Заметим также, что элементы, на которые была направлена эта операция, относились к разнообразным социальным и общественно-политическим группам: рядом с раскулаченными и уголовными элементами фигурировали «элементы социально опасные», члены антисоветских партий, бывшие «царские чиновники», «белогвардейцы» и т. д. Эти ярлыки навешивали на любого подозрительного, принадлежал ли он к партии, был ли выходцем из интеллигенции или из народа. Что касается списков подозрительных, компетентные службы ОГПУ, потом НКВД имели достаточно времени, чтобы подготовить их и при необходимости пускать в ход.
Приказ от 30 июля 1937 года давал местным руководителям право запросить в Москве разрешение на составление дополнительных списков. Семьи приговоренных к лагерным работам или расстрелянных также могли быть арестованы сверх положенной квоты.
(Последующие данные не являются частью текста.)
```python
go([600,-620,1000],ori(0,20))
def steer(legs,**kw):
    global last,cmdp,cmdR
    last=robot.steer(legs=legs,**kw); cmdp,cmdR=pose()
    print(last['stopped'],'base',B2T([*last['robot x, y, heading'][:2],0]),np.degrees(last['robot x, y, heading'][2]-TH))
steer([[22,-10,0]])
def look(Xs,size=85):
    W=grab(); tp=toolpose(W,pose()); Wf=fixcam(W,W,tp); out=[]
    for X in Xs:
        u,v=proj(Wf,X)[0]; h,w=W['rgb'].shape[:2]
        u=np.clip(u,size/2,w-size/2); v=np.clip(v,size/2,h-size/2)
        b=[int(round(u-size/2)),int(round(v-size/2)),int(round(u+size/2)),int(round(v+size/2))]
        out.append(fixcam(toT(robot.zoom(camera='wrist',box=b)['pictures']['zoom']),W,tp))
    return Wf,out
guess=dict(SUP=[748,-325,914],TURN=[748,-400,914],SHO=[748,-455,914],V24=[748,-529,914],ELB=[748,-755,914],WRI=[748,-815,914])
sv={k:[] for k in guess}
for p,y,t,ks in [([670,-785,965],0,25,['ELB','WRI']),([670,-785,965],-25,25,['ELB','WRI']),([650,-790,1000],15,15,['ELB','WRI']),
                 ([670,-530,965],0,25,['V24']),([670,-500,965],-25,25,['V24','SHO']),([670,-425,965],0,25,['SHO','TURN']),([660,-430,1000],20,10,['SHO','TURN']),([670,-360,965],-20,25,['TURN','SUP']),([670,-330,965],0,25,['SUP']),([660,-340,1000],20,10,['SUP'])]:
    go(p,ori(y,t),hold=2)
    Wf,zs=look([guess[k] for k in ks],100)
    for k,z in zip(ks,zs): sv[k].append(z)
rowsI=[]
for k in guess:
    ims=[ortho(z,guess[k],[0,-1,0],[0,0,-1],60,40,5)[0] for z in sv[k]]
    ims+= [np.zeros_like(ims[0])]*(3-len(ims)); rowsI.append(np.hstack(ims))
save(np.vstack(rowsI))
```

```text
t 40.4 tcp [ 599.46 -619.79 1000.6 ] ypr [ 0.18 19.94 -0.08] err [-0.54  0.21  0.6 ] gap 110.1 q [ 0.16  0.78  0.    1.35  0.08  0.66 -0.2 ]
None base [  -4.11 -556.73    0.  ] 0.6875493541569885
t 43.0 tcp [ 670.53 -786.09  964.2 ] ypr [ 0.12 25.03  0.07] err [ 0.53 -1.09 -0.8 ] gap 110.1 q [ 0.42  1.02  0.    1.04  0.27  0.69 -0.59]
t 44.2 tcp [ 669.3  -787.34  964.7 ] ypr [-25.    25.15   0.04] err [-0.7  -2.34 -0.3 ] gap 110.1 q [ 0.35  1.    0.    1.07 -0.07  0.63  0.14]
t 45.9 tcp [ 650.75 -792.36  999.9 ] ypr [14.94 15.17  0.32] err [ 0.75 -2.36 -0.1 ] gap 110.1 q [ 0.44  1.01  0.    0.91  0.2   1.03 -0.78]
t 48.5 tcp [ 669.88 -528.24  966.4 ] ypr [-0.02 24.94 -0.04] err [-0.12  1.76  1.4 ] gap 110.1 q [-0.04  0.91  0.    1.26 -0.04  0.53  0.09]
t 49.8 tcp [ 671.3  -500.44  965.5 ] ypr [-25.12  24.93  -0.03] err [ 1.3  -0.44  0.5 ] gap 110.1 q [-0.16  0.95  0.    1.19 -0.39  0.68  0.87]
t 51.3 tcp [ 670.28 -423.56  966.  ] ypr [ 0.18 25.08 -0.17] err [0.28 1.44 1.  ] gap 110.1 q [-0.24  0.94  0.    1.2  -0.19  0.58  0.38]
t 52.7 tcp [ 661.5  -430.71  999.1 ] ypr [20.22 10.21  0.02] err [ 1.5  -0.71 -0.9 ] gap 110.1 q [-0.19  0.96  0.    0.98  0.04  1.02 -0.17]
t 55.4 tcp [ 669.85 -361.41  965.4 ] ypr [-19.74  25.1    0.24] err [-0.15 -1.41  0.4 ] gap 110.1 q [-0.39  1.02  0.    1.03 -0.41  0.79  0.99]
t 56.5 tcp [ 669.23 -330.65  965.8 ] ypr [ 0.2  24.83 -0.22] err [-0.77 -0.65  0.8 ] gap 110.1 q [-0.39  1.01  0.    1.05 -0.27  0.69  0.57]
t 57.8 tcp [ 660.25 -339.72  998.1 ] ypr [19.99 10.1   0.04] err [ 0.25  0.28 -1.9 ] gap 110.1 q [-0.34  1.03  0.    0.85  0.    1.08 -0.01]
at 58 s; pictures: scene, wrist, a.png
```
С конца августа Политбюро было буквально завалено просьбами о повышении квот. С 28 августа по 15 декабря 1937 года оно утвердило различные предложения по дополнительному увеличению квот в общем до 22 500 человек на расстрел, 16 800 — на заключение в лагеря. 31 января 1938 года оно приняло по предложению НКВД квоту на 57 200 человек, из которых следовало казнить 48 000. Все операции должны были быть закончены к 15 марта 1938 года. Но и на этот раз местные власти, которые были с предыдущего года несколько раз подвергнуты чистке и обновлены, сочли уместным продемонстрировать свое рвение. С 1 февраля по 29 августа 1938 года Политбюро утвердило дополнительные цифры на 90 000 человек.
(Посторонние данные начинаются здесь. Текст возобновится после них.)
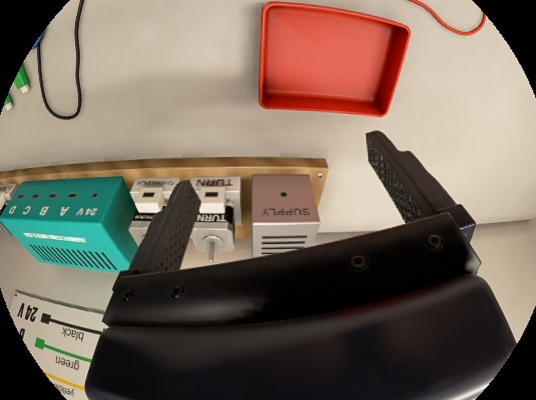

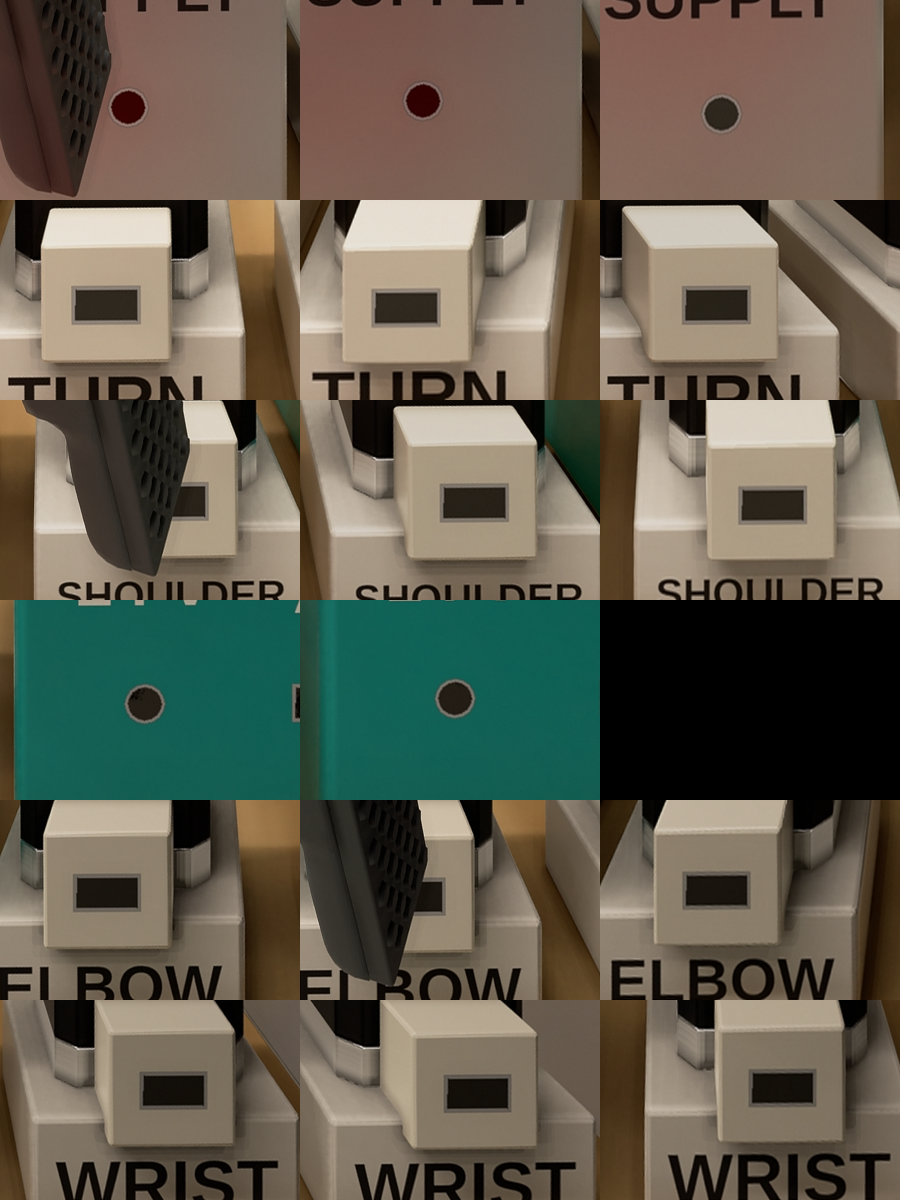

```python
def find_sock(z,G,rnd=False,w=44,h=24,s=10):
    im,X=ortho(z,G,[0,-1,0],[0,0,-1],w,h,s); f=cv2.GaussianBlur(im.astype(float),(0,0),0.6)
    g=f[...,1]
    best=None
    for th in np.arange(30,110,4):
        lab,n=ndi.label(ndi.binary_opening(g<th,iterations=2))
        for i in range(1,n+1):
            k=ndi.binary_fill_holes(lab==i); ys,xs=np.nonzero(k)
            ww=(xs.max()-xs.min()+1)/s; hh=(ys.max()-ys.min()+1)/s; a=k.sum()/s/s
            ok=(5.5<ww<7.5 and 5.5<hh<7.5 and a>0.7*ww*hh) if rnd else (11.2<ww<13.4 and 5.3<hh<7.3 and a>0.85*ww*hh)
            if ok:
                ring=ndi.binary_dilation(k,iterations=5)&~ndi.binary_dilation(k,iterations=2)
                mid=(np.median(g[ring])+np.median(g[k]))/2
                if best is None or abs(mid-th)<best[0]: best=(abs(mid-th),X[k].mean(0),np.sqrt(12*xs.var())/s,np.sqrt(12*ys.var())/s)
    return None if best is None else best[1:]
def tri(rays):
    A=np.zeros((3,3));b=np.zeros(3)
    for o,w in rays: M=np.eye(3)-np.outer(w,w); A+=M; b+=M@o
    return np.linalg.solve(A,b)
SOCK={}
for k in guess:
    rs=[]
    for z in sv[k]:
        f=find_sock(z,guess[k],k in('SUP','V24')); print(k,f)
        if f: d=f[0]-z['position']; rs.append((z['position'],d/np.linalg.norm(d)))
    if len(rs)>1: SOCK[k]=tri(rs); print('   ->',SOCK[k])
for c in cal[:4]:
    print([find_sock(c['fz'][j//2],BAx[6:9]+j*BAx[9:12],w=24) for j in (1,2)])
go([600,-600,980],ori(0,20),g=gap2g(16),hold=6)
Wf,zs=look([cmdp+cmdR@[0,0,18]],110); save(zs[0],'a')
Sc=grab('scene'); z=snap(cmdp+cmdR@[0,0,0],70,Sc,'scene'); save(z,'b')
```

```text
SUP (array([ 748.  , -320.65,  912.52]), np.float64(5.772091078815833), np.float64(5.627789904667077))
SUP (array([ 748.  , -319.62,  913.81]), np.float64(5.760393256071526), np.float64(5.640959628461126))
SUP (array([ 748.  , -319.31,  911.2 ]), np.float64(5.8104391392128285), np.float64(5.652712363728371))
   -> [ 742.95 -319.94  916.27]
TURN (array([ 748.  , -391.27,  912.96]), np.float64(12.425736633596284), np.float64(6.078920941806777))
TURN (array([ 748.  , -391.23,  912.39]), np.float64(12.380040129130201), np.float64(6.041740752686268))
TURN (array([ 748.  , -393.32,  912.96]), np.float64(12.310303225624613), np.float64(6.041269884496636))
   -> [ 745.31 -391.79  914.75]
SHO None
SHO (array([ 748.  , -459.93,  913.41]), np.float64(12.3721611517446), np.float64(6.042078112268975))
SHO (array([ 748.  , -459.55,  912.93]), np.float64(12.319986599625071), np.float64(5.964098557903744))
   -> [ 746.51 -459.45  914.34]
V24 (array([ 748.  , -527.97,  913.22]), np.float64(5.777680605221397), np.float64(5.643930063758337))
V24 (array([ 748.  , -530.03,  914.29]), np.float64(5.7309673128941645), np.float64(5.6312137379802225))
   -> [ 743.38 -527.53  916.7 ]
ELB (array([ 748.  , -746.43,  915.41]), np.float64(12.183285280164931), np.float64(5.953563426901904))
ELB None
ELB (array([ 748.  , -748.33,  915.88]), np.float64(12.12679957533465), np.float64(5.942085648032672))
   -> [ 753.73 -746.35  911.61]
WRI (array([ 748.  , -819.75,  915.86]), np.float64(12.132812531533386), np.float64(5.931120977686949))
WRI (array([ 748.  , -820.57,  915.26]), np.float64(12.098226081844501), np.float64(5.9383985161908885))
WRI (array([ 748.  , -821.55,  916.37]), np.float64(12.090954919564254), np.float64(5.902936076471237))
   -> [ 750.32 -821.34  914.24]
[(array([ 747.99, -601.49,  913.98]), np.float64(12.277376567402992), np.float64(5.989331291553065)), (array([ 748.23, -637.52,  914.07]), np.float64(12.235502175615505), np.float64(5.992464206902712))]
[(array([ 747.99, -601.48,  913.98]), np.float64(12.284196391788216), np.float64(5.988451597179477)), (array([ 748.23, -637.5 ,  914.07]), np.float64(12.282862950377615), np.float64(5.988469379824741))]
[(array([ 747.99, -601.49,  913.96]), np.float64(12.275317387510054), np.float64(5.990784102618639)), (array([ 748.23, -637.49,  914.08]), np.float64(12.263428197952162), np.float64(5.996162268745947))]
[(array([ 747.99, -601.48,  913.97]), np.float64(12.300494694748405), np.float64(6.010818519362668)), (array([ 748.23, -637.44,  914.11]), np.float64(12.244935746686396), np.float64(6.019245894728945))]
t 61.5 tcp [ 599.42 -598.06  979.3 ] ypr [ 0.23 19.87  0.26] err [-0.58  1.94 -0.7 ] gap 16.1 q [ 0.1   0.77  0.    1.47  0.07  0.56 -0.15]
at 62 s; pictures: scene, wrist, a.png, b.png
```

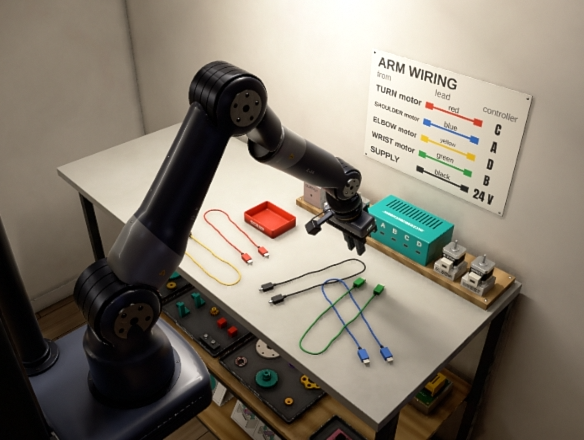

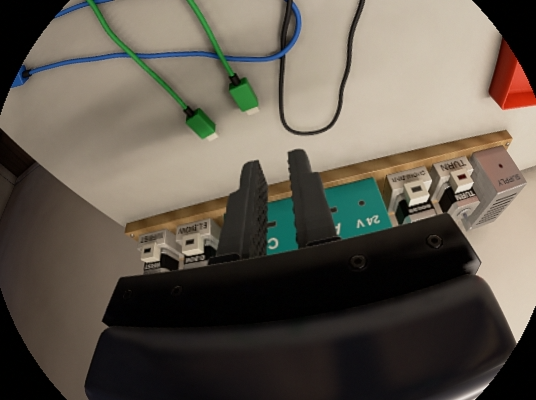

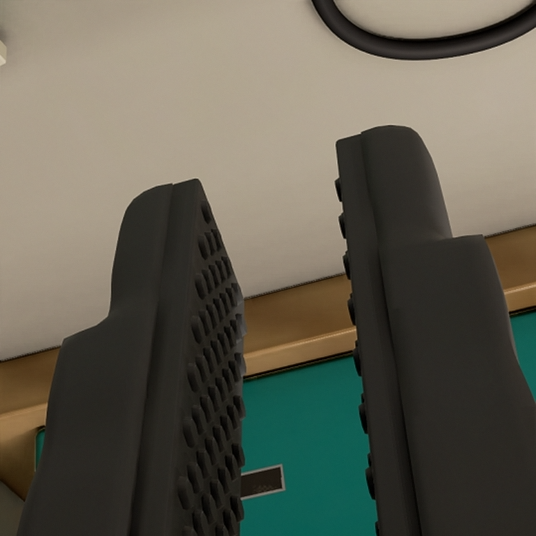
Таким образом, операция, которая должна была длиться четыре месяца, растянулась более чем на год и коснулась 200 000 человек сверх тех квот, которые были оговорены вначале. Всякий подозреваемый в «плохом» социальном происхождении был потенциальной жертвой. Уязвимы были также все те, кто жил в приграничной зоне или в той или иной степени имел контакты с иностранцами, были ли они военнопленными или родом из семей, эмигрировавших из СССР. Такие люди, а также радиолюбители, филателисты, эсперантисты имели шанс попасть под обвинение в шпионаже. С 6 августа по 21 декабря 1937 года по крайней мере 10 операций того же типа, что проводились по приказу НКВД № 00 447, были запущены Политбюро и исполнителем его воли НКВД с целью «ликвидировать» национальность за национальностью как «шпионские и диверсионные группы»: немцев, поляков, японцев, румын, финнов, литовцев, эстонцев, латышей, греков, турок. За 15 месяцев с августа 1937 по ноябрь 1938 года в ходе операций, направленных против «шпионов», многие сотни тысяч были арестованы.